Every child should be able to exercise! (Dutch: Ieder kind moet kunnen sporten!)

Long-chain fatty acid oxidation deficiencies (lcFAOD) represent a group of inborn errors of metabolism characterized by hepatic, muscular and cardiac symptoms. Some patients may also develop neuropathy and/or retinopathy. Implementation of lcFAOD in the newborn screening (NBS) program in the Netherlands in 2007 allowed registration and follow-up of all newly identified patients. Up until now, most of the patients identified by NBS are asymptomatic.

Some of the main signs and symptoms in patients with lcFAOD diagnosed before the implementation of NBS (pre-NBS) are exercise-induced muscle pain and rhabdomyolysis. It is still unknown to what extent the currently asymptomatic lcFAOD patients identified by NBS will develop myopathic symptoms during adolescence, the age when in pre-NBS lcFAOD populations the incidence of myopathy peaks. The first lcFAOD patients identified by NBS in the Netherlands are now approaching this vulnerable age in which the risks and the social and physical benefits of exercise need to be careful balanced.

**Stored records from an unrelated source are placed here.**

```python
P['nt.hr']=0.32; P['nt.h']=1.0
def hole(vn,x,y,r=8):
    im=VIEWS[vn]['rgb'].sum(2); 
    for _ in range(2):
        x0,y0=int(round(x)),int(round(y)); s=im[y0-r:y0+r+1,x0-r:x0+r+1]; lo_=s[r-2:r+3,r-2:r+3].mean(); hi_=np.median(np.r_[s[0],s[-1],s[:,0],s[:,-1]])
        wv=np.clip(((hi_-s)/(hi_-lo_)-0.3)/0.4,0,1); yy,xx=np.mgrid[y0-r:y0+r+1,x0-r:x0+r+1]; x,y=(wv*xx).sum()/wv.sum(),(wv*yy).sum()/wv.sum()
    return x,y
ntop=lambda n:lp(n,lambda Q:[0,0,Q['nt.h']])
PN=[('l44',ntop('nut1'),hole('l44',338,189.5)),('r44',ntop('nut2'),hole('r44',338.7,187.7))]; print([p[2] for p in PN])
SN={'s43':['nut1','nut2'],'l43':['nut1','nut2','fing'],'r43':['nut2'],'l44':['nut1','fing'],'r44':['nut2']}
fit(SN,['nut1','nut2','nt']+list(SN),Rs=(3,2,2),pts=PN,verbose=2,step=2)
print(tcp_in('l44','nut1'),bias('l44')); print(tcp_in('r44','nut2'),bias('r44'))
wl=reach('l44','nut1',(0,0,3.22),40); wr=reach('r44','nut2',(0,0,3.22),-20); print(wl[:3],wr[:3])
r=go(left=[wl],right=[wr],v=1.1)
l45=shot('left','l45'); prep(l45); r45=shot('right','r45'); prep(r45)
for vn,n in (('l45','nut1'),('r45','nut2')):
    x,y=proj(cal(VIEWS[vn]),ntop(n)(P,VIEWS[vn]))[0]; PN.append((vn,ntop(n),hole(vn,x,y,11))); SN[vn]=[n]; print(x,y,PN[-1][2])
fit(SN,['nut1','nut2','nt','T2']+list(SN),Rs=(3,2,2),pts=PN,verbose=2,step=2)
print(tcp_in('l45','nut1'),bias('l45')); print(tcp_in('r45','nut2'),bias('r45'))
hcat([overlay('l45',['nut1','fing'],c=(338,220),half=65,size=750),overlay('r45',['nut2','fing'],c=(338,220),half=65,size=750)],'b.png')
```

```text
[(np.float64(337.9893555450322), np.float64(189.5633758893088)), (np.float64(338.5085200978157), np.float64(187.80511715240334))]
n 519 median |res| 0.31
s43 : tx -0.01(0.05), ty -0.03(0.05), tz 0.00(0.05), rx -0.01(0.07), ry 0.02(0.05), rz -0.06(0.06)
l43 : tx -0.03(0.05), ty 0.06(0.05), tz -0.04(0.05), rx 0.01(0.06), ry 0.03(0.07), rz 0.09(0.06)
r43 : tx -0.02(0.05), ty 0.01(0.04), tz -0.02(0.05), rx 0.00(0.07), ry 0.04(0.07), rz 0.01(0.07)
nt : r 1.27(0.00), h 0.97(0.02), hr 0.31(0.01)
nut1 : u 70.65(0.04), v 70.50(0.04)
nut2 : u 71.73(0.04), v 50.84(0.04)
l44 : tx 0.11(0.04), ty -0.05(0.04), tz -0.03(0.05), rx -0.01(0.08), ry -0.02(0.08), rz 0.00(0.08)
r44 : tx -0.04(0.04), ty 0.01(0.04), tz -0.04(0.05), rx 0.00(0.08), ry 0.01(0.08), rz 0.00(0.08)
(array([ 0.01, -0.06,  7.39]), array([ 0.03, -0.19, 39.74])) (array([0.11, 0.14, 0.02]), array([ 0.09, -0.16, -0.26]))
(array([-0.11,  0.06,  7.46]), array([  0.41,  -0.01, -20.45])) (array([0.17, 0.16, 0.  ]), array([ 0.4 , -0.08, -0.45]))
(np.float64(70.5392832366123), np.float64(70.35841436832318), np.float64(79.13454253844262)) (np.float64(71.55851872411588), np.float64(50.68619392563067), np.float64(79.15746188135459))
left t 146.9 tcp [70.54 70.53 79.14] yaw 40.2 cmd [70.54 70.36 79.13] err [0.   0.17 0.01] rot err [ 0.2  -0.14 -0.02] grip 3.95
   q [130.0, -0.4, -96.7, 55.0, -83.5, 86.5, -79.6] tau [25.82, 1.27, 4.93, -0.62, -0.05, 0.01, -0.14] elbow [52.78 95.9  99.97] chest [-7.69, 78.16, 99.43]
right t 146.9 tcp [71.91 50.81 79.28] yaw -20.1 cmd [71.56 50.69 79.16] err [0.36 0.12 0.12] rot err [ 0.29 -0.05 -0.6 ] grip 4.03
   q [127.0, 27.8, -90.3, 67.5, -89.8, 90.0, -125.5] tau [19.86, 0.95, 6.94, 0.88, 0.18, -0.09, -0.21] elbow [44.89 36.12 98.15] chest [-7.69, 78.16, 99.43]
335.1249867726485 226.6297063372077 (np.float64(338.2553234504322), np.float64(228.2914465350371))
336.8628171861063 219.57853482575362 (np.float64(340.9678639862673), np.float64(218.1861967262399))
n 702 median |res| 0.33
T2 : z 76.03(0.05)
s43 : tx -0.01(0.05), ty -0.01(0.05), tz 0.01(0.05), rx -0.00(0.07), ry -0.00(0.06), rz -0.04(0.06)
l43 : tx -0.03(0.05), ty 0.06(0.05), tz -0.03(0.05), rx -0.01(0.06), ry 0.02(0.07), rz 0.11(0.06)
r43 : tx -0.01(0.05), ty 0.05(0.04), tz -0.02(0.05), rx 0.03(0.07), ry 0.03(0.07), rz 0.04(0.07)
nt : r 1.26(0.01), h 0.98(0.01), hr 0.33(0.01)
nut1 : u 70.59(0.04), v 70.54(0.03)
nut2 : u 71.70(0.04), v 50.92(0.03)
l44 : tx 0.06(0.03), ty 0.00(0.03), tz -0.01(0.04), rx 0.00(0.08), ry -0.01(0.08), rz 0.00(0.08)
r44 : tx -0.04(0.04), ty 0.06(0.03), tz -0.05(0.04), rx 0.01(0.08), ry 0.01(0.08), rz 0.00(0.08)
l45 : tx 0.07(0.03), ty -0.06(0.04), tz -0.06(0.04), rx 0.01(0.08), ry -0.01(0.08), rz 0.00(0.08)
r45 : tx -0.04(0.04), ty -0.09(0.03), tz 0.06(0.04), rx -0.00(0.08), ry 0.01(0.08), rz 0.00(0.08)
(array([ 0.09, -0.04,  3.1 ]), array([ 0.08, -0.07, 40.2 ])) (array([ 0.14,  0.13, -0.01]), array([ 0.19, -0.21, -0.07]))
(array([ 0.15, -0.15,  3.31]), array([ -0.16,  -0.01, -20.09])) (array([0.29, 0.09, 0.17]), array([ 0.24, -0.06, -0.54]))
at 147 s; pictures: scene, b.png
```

In this study, we aim to gain insight in the individual risk/benefit balance of exercise in patients with lcFAOD identified by NBS and improve this balance with safe exercise advice. To provide a personalized advice regarding safe exercise, exercise tests using cycling ergometry under safe laboratory conditions will be implemented in the standard follow-up of Dutch lcFAOD patients from 10 years of age. Muscle complaints, exercise tolerance, daily life activity levels and dietary regimen will be recorded with regular interviews and questionnaires. This standardized follow-up protocol enables prospective observation and evaluation of (the course of) exercise tolerance and myopathic symptoms, the individual risks and consequences of exercise, and the effects of safe exercise advice in lcFAOD patients identified by NBS.

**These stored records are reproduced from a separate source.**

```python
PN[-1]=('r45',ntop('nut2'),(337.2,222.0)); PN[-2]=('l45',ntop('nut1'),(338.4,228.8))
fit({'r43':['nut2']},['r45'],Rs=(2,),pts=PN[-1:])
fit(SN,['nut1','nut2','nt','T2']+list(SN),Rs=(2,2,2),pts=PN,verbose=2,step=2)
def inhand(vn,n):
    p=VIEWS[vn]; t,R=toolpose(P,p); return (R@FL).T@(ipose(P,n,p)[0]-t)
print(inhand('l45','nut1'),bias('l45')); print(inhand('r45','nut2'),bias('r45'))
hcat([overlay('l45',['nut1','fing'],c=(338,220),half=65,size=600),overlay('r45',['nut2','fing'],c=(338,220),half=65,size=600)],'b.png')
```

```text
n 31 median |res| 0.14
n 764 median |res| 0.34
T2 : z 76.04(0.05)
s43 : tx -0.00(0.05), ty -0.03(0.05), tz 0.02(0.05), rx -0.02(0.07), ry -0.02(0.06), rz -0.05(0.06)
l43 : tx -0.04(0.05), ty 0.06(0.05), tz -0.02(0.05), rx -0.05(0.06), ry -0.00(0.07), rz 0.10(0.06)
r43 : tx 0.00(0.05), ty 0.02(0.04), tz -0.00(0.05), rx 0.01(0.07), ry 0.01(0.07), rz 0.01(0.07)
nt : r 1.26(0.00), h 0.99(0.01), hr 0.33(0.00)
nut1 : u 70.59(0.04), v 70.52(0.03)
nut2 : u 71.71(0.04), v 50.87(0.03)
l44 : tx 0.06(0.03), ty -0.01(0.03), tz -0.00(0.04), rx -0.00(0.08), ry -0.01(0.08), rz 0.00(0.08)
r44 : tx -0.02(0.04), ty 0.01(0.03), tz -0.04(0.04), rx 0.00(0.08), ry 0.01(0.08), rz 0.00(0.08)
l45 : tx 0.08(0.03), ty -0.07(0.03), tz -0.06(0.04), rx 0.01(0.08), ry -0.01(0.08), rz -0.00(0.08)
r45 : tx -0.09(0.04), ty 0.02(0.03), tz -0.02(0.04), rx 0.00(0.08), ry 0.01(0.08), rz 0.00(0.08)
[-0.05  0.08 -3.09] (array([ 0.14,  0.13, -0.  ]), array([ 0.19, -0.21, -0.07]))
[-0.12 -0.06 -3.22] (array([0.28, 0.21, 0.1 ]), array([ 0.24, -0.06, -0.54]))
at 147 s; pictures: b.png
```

1) Personalized advice regarding safe exercise may improve physical condition, decrease uncontrolled excessive exercise and metabolic exacerbations, decrease insecurities regarding exercise, enhance participation in social life and as such provide a better quality of life in general for the patients of lcFAOD patient.

2) Standardized exercise tests and follow-up will increase insight in (the course of) exercise tolerance and individual consequences of exercise of lcFAOD patients diagnosed by NBS. This will lead to identification of subgroups of patients with lcFAOD that require stratified exercise advice and/or treatment strategies and may allow evaluation of specific characteristics (genetic variations, lcFAO-fluxes, metabolites or their ratios) that predict reaction to exercise and will enable specific exercise recommendations for patients with lcFAOD, also beyond our study cohort.

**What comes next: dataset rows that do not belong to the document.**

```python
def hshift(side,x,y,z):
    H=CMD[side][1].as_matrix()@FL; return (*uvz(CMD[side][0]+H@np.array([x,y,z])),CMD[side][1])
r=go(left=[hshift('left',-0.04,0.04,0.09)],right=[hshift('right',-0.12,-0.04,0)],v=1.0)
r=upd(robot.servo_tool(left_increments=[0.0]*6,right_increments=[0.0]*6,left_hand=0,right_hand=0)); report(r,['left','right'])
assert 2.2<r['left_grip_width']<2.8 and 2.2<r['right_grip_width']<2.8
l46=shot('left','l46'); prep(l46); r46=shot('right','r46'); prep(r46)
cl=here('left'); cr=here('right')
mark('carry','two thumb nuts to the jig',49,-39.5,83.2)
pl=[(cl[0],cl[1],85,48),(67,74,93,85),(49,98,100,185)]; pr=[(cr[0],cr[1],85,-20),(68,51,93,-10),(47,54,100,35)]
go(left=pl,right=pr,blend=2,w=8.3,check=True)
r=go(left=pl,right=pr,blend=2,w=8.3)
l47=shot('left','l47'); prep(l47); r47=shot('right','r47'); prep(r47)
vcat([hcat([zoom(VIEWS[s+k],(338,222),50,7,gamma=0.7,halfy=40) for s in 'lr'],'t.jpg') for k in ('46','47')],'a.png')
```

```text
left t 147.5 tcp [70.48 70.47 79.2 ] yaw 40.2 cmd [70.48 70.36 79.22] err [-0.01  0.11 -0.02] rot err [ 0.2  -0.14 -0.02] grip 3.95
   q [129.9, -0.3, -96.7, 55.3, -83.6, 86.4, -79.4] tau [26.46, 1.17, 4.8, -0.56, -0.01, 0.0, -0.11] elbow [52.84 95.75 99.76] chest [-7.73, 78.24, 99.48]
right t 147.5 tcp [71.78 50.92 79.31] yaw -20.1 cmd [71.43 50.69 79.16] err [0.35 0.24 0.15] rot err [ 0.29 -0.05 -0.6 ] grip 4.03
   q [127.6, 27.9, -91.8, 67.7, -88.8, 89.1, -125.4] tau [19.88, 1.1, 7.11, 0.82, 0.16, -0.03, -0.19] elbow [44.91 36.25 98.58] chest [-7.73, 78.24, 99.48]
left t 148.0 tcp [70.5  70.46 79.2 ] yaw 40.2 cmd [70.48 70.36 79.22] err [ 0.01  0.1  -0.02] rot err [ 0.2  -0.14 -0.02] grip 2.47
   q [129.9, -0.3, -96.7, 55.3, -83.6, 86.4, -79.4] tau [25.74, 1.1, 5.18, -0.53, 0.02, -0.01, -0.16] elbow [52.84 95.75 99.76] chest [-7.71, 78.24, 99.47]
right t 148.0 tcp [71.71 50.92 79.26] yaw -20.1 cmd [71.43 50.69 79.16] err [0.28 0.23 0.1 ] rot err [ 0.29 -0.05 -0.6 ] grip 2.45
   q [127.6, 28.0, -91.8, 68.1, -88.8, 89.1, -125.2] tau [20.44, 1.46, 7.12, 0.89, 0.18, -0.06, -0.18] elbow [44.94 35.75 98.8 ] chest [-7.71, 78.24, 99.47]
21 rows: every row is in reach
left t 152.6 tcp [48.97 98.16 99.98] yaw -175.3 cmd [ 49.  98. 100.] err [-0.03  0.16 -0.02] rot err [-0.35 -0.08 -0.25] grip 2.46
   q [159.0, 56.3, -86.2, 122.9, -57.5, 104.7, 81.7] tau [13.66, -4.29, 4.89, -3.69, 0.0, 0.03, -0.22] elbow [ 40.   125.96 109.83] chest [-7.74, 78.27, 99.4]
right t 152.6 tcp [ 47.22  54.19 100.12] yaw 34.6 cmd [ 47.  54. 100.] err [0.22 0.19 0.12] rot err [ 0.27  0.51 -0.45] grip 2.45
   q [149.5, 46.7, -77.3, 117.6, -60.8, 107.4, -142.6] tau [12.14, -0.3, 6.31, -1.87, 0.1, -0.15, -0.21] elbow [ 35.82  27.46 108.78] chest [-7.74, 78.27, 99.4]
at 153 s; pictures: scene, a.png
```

Patients will perform the standardized exercise test every one or two years during follow-up, from the age of 10 years old. The intensity of the exercise test frequency depends on the severity of signs and symptoms in individual patients. More severe patients will be tested more frequently. After the first exercise test, patients will be interviewed every four weeks to monitor muscle complaints, exercise tolerance, daily life activities and dietary regimen. Questionnaires regarding quality of life will be filled out before the first exercise tests and yearly thereafter.